In Washington, Republicans have launched a vote-seeking abstinence crusade declaring a "drug-free America" by 2002 (a perennial empty promise). Democrats quickly shouted "me too!" We'll soon see a dozen 'drug-free this-or-that' bills that extol abstinence above all.

Abstinence will supersede health: no medical marijuana please. It supersedes liberty: America now jails 400,000 abstinence violators, equaling the total prison head-count for all crimes in 1980. Abstinence eclipses equity: alcohol is more dangerous than marijuana by any objective measure, but drinkers face no proportionate penalties. Abstinence flies above fairness: abstinence violators regularly get harsher punishments than killers and rapists. Abstinence outranks education: abstain or lose student loans. Abstinence supersedes covenant: Constitutional rights to property, privacy, and due-process don't apply to non-abstainers.

Abstinence even ranks above human life: life-saving needle-exchange programs will go unfunded because they insult the abstinence ethic. Finally, abstinence supersedes truthfulness: honest discussion of drugs and the Drug War are officially unwelcome.

Abstinence is over-rated. It's really the dumbed-down second cousin of a true wisdom that knows how to stop over-indulgence without tossing all other values out the window: namely, the virtue of temperance.

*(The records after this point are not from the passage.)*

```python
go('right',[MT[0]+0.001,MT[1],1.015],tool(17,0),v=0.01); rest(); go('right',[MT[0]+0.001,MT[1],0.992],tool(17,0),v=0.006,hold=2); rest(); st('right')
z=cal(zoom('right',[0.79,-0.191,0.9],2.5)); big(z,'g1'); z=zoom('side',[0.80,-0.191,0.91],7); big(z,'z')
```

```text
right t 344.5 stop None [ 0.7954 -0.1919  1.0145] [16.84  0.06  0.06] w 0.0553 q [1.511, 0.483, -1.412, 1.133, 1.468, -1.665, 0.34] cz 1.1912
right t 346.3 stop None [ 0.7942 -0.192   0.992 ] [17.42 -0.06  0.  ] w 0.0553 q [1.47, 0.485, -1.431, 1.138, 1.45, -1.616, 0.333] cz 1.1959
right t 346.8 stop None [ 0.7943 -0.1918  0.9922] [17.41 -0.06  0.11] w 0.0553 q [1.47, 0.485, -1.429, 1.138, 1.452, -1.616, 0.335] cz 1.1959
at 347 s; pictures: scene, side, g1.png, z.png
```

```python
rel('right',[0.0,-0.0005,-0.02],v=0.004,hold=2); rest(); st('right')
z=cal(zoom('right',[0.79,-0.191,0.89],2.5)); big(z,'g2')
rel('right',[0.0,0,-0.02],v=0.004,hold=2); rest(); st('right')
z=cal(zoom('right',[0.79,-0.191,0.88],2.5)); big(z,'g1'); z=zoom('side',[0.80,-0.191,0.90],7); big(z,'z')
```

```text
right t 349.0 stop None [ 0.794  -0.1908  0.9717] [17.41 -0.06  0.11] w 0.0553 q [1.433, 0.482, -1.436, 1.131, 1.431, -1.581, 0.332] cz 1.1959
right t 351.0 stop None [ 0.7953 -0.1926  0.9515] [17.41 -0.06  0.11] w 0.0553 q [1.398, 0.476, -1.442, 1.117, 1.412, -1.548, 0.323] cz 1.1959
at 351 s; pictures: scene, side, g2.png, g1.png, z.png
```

Today's abstinent "drug-free" ideal is a far cry from this classical Christian virtue, as C.S. Lewis pointed out in Mere Christianity (Macmillan, 1943). "[Temperance] now usually means teetotalism. But [originally], it meant nothing of the sort. Temperance referred not specially to drink, but to all pleasures; and it meant not abstaining but going the right length and no further." Choosing abstinence may be necessary or desirable, particularly if one is addiction-prone or among others who are. "But the whole point is that [one] is abstaining, for a good reason, from something which he does not condemn and which he likes to see other people enjoying. The moment he starts saying [the pleasures] are bad in themselves, he has taken the wrong turning."

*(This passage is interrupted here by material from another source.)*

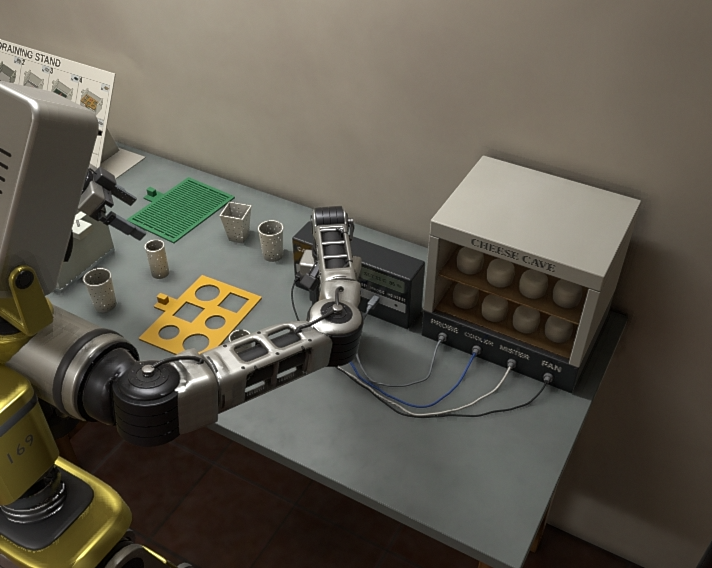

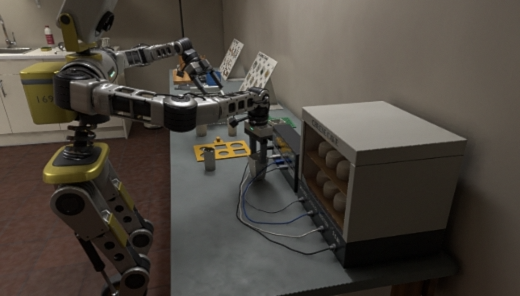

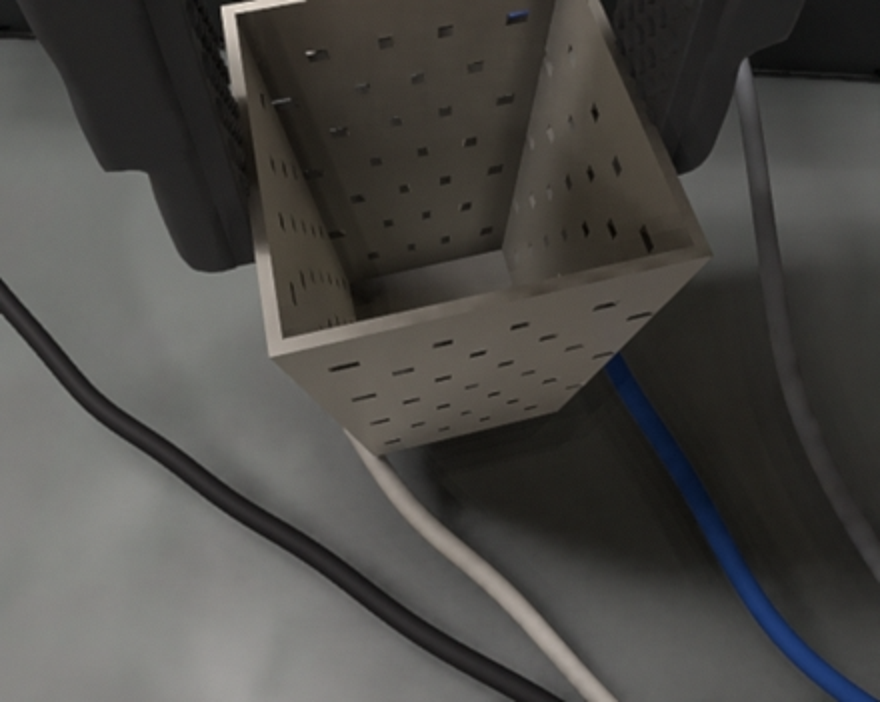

The nimble principle of temperance demands abstinence when it's needed: pleasure drugs are clearly inappropriate for kids, expectant mothers, and drivers. Yet true Christian temperance remains positive about pleasure without being permissive. It takes situational details into account­­how much, how often, by whom, under what circumstances­­acknowledging the true complexity of humanity's interaction with pleasure drugs. Trying to govern this complex sphere of life with the shallow, rigid negativity of abstinence inevitably leads to chaos, as Phillips shows.

Yet even temperance doesn't stand alone: it's part and parcel of "The Four Cardinal Virtues" along with prudence, fortitude, and justice­­ancient Christian wisdom that America is tragically ignoring.

Prudence discerns right and just action in light of all the important features of a situation. Our government's refusal to abandon a failed Drug War­­that spawns violence and corruption, wastes money, cancels liberty, and allows HIV to spread­­is a violation against prudence.

Attacking social or ethnic minorities who sell and use certain drugs while the smoking/drinking majority live in peace is cowardly, a violation of fortitude. And punishing drug users who do no tangible harm is blatantly unjust.

Are there pleasure drugs for which moderation or temperance are impossible? Perhaps. But we must ascertain this in the just clarity of truthfulness rather than the Drug-War-style fog of fear mongering. We must respond to substance abuse with prudence informed by loving compassion, taking to heart St. Augustine's advice: "such things are cured not by bitterness, severity and harshness, but by teaching rather than prohibition, by gentle admonitions rather than threats."

Drug War America has embraced an idol, a sham substitute for godly, ethical virtue. As long as we worship this 'golden calf' of abstinence, our communities will suffer. Only the robust virtues of our Judaeo-Christian heritage will bring us peace and order on the issue of drugs.